On November 15th has been announced the public preview of 'Dev Tunnel'. You can find the announcement in this post, where Sayed Ibrahim explains how our ASP.NET project can be port tunneling (forwarding) to enable connections between machines that cannot directly connect to each other.

In the past, we have accomplished this kind of requirement with tools like ngrok. But with the introduction of this feature in Visual Studio, we can do it now natively in Visual Studio without the necessity to download and execute separately any external tool.

In the announcement, the focus is on ASP.NET, but if we continue reading to the end, we'll notice that the feature is also now available for Azure Functions. In this article, we'll learn about the minor differences but important to understand on trying to execute/debug our projects.

In Azure Function we could find that we can implement REST APIs with Http Trigger and sometimes we need to expose this endpoint for the internet and be able to debug our code.

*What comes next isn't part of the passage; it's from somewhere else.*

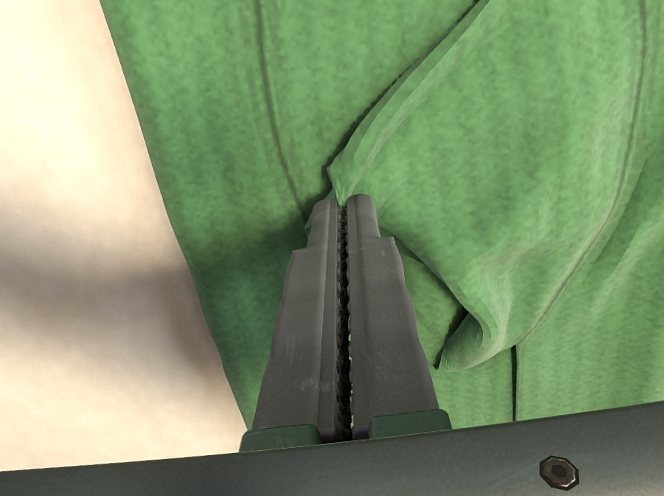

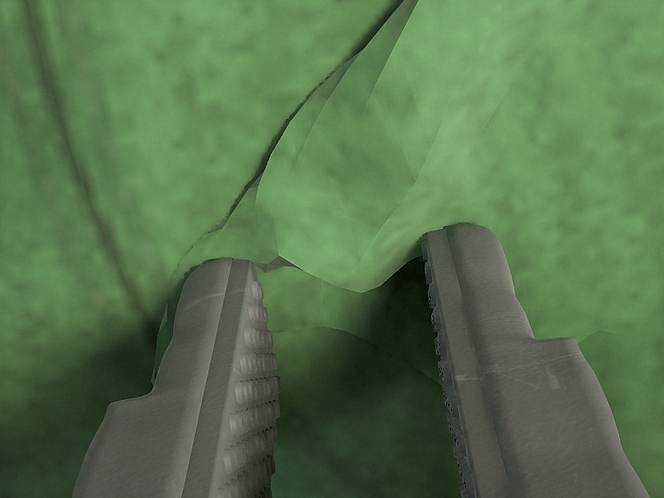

In this documentation from Twilio, in the 'Test your Azure Function webhook locally' section, we can find a use case where they are using ngrok to test the webhook for responses to their messaging platform. Here is where 'Dev Tunnel' can come to the scene.

'Dev Tunnel' configuration for Azure Functions

In the announcement article, he mentioned that the feature needs to be activated. Once we had it activated for Visual Studio, we learned that the feature is activated for our project editing the launchSettings.json. But for Azure Function the structure is a little different. And here you can find how it should be:

{
  "profiles": {
    "ProjectName": {
      "commandName": "Project",
      "commandLineArgs": "--port 7173",
      "launchBrowser": false,
      "devTunnelEnabled": true,
      "devTunnelAccess": "public"
    }
  }
}

And when we debug/execute the project will find that the exposed endpoint continues to show localhost for the URL.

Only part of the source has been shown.